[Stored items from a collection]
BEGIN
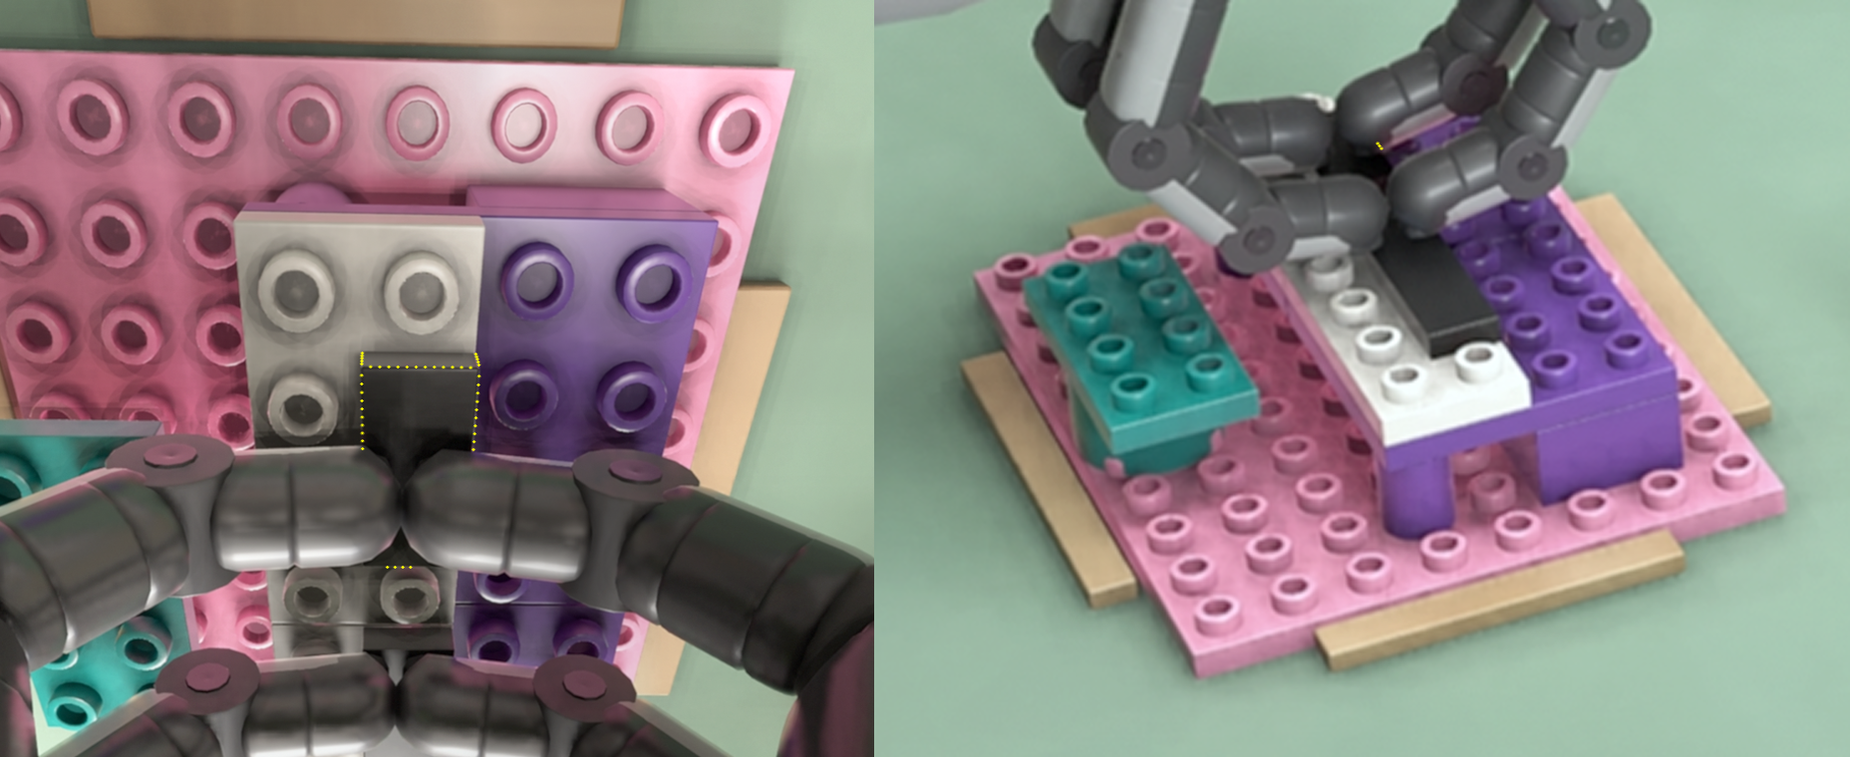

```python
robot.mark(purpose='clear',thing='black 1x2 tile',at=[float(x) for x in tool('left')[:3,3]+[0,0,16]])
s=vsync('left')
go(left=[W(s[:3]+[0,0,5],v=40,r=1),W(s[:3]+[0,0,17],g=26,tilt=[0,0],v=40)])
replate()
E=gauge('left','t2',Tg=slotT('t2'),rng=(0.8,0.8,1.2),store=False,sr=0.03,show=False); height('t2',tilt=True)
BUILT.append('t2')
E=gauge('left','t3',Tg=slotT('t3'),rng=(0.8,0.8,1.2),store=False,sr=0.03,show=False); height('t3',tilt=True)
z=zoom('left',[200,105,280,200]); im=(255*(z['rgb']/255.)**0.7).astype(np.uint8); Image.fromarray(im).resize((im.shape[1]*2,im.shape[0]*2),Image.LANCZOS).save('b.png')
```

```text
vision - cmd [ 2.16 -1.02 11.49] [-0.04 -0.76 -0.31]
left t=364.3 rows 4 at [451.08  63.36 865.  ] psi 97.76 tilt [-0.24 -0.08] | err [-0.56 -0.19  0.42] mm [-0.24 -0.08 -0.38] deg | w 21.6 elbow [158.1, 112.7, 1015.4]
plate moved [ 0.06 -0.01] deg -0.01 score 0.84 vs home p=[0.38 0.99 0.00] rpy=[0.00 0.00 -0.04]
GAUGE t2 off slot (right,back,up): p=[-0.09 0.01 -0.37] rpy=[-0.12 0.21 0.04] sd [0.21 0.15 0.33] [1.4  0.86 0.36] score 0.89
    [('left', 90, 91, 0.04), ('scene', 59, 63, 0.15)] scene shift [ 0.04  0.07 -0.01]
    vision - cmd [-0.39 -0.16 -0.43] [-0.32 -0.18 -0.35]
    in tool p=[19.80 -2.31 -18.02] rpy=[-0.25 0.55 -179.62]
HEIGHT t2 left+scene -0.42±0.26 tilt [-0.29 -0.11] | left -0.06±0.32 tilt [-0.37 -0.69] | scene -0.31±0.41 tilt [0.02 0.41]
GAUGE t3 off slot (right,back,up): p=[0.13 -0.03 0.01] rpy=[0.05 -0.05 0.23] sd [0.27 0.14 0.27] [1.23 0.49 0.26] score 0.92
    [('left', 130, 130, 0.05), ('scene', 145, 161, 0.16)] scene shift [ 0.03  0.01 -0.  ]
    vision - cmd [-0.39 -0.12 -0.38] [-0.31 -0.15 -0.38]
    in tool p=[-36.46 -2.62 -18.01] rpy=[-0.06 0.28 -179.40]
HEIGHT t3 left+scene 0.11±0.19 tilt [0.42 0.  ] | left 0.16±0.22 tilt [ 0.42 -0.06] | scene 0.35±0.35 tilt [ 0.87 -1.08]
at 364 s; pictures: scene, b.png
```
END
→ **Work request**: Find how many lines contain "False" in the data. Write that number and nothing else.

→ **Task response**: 2